Fructose , Non-alcoholic Fatty Liver Disease , Diet/adverse effects , Fructose/adverse effects , Fructose/metabolism , Humans , Liver/metabolism , Non-alcoholic Fatty Liver Disease/metabolism , Risk Factors
The bedside hemodynamic assessment of the critically ill remains challenging since blood volume, arterial-venous interaction and compliance are not measured directly. Mean circulatory filling pressure (Pmcf) is the blood pressure throughout the vascular system at zero flow. Animal studies have shown Pmcf provides information on vascular compliance, volume responsiveness and enables the calculation of stressed volume. It is now possible to measure Pmcf at the bedside. We performed a systematic review of the current Pmcf measurement techniques and compared their clinical applicability, precision, accuracy and limitations. A comprehensive search strategy was performed in PubMed, Embase and the Cochrane databases. Studies measuring Pmcf in heart-beating patients at the bedside were included. Data were extracted from the articles into predefined forms. Quality assessment was based on the Newcastle-Ottawa Scale for cohort studies. A total of 17 prospective cohort studies were included.

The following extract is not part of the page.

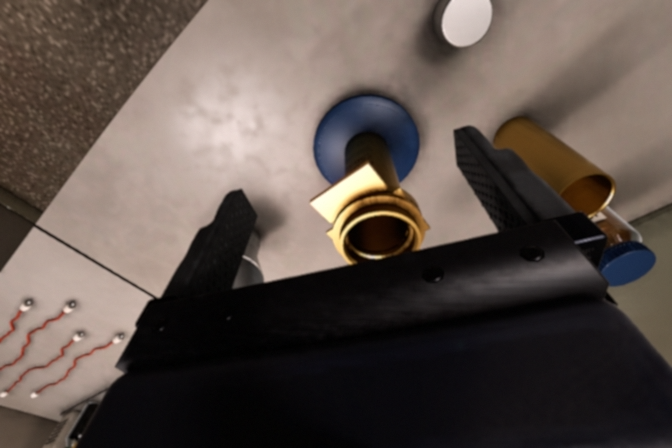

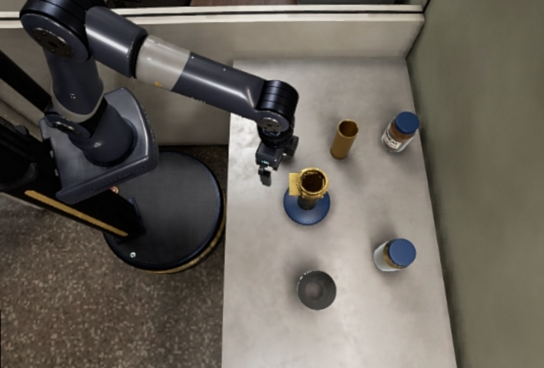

Three techniques were described: Pmcf hold, based on inspiratory hold-derived venous return curves, Pmcf arm, based on arterial and venous pressure equilibration in the arm as a model for the entire circulation, and Pmcf analogue, based on a Guytonian mathematical model of the circulation. The included studies show Pmcf to accurately follow intravascular fluid administration and vascular compliance following drug-induced hemodynamic changes. Bedside Pmcf measures allow for more direct assessment of circulating blood volume, venous return and compliance. However, studies are needed to determine normative Pmcf values and their expected changes to therapies if they are to be used to guide clinical practice.